Download or read book The Pursuit of Signs written by Jonathan Culler and published by Routledge. This book was released on 2005-11-29 with total page 213 pages. Available in PDF, EPUB and Kindle. Book excerpt: To gain a deeper understanding of the literary movement that has dominated recent Anglo-American literary criticism, The Pursuit of Signs is a must. In a world increasingly mediated, it offers insights into our ways of consuming texts that are both brilliant and bold. Dancing through semiotics, reader-response criticism, the value of the apostrophe and much more, Jonathan Culler opens up for every reader the closed world of literary criticism. Its impact on first publication, in 1981, was immense; now, as Mieke Bal notes, 'the book has the same urgency and acuity that it had then', though today it has even wider implications: 'with the interdisciplinary turn taking hold, literary theory itself, through this book, becomes a much more widespread tool for cultural analysis'.

Book The Pursuit of Signs

Download or read book The Pursuit of Signs written by Jonathan D. Culler and published by Cornell University Press. This book was released on 2002 with total page 276 pages. Available in PDF, EPUB and Kindle. Book excerpt: This widely acclaimed work remains an important and vital work of literary scholarship. Covering semiotics, reader response criticism, and the value of the apostrophe, this work provides a detailed analysis of literary criticism.

Book The Gothic Fiction of Adelaida Garc  a Morales

Download or read book The Gothic Fiction of Adelaida Garc a Morales written by Abigail Lee Six and published by Tamesis Books.

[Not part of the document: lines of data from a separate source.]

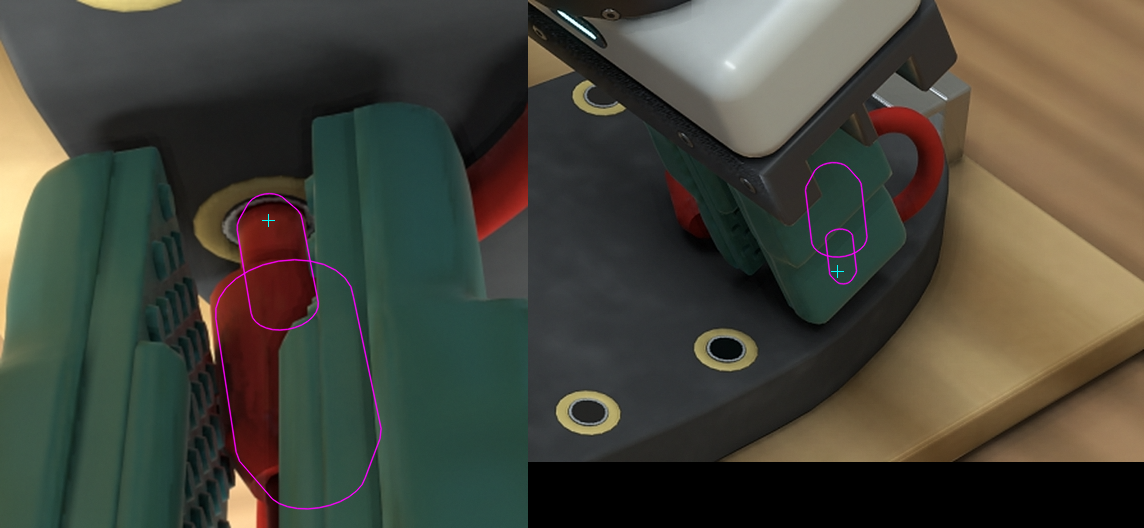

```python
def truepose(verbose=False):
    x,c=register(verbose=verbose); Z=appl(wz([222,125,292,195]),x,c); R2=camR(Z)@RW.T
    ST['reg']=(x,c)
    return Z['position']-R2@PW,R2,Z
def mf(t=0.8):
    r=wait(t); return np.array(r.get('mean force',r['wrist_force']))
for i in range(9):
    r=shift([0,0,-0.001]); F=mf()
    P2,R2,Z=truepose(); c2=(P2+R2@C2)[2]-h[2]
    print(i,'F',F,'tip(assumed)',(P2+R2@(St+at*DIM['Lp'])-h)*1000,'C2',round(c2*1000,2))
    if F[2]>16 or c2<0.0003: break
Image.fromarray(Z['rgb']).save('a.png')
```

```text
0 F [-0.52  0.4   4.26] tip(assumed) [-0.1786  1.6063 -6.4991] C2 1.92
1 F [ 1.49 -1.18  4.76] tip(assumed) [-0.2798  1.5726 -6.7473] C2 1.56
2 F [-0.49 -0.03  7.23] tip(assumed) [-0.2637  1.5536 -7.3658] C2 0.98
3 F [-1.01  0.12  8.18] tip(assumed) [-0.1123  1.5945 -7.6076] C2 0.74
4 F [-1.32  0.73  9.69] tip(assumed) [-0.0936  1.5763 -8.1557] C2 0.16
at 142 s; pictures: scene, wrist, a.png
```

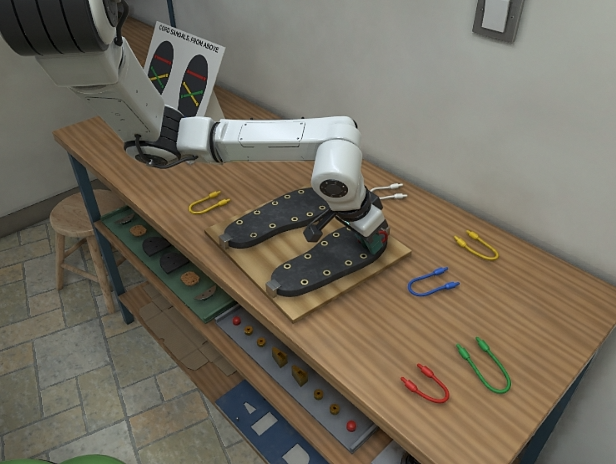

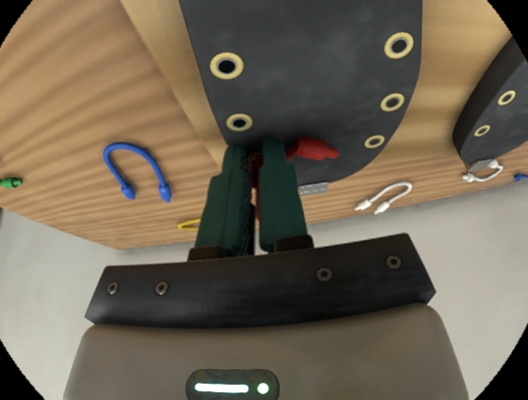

This book was released on 2006 with total page 182 pages. Available in PDF, EPUB and Kindle. Book excerpt: By highlighting features common to the Gothic classics and the works of Adelaida García Morales, this monograph aims to put the Gothic on the map in Hispanic Studies. The Gothic as a literary mode extending well beyond its first proponents in eighteenth-century England is well established in English studies but has been strangely under-used by Hispanists. Now Abigail Lee Six uses it as the paradigm through which to analyse the novels of Adelaida García Morales; while not suggesting that every novel by this author is a classic Gothic text, she reveals certain constants in the work that can be related to the Gothic, evenin novels which one might not classify as such. Each of the novels studied is paired with an English-language Gothic text, such as Dracula, Frankenstein and Dr Jekyll and Mr Hyde, and then read in the lightof it. The focus of each chapter ranges from psychological aspects, such as fear of decay or otherness, or the pressures linked to managing secrets, to more concrete elements such as mountains and frightening buildings, and to keyfigures such as vampires, ghosts, or monsters. This approach sheds new light on how García Morales achieves probably the most distinguishing feature of her novels: their harrowing atmosphere. ABIGAIL LEE SIX is Professor of Hispanic Studies at Royal Holloway, University of London.